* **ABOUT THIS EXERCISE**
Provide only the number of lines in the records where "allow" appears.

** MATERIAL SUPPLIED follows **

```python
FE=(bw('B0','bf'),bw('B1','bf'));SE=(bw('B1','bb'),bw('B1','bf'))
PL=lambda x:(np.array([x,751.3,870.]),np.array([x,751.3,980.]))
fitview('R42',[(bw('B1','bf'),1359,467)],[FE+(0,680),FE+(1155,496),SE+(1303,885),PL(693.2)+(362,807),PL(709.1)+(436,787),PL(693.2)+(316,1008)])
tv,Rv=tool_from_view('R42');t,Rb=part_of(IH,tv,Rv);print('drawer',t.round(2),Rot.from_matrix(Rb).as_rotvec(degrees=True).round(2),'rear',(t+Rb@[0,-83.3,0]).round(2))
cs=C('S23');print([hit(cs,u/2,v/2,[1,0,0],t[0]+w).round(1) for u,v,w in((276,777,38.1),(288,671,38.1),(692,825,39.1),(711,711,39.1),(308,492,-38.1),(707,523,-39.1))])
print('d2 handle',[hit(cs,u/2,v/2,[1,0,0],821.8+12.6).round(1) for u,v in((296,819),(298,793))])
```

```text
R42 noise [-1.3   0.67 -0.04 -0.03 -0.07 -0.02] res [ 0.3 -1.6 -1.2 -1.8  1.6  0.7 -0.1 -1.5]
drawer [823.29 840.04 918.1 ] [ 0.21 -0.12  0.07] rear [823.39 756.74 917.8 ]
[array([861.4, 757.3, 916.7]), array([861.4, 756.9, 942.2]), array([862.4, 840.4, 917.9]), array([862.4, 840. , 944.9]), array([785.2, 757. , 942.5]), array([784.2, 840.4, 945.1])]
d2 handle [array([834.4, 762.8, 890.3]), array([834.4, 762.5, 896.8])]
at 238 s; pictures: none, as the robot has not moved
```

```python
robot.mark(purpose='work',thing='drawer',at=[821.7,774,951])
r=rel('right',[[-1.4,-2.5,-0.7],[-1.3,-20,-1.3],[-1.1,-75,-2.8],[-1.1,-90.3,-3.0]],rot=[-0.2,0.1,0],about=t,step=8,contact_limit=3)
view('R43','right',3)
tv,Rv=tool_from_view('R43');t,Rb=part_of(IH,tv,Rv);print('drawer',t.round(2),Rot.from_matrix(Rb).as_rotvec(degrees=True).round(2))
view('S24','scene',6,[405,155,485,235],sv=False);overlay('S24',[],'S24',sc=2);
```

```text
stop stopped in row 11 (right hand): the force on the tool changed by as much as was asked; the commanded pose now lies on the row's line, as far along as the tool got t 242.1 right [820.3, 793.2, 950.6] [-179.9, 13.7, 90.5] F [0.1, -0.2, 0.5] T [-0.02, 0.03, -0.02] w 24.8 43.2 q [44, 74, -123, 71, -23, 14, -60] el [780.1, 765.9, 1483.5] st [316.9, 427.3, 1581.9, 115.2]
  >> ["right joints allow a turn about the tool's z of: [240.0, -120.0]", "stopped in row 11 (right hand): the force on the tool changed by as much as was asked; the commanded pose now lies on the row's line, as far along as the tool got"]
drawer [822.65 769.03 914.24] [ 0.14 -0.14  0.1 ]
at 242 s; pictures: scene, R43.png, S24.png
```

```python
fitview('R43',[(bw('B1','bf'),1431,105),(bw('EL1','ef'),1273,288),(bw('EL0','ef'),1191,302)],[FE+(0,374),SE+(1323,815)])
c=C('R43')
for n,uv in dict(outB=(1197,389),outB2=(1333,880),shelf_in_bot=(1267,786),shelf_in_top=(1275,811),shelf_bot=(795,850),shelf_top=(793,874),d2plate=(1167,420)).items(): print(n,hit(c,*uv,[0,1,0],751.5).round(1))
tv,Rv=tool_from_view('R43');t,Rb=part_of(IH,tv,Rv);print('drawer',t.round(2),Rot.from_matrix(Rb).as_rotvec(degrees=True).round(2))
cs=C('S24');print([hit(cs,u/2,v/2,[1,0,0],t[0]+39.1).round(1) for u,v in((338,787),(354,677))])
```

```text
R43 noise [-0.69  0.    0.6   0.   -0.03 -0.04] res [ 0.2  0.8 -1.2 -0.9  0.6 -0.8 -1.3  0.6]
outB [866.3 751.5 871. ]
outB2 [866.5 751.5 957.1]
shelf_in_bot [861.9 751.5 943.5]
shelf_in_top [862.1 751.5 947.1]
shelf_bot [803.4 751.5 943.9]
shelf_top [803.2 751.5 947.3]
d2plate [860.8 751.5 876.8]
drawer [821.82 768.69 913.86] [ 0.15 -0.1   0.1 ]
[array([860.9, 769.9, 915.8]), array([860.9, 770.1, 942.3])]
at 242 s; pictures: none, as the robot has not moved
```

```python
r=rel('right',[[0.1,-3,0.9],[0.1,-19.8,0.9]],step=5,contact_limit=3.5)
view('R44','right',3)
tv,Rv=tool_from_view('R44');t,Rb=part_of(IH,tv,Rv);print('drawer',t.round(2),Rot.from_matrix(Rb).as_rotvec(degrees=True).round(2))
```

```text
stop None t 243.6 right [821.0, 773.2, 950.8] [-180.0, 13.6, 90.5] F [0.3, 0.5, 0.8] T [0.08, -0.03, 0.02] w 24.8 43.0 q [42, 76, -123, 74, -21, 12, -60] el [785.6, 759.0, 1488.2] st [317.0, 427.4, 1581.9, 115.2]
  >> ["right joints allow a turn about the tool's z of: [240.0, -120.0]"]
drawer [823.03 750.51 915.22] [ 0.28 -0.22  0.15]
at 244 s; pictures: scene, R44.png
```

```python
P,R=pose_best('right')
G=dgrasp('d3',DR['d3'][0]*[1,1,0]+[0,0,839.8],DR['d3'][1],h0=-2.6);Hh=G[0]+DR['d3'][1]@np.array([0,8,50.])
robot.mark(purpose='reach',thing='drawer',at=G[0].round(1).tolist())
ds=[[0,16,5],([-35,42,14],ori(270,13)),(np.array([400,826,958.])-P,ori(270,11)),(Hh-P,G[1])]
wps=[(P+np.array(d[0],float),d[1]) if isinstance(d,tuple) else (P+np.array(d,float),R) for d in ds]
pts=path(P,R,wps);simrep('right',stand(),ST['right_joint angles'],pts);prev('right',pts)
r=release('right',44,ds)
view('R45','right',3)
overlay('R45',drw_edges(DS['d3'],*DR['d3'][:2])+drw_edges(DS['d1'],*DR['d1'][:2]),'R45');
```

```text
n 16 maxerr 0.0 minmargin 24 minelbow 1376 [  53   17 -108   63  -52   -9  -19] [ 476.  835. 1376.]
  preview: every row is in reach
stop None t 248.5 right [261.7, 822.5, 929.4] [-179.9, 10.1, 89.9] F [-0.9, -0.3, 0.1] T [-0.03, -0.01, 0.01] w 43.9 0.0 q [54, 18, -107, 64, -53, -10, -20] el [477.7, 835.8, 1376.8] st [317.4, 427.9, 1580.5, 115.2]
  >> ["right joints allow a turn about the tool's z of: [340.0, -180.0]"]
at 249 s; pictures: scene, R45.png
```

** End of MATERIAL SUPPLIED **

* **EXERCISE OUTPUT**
3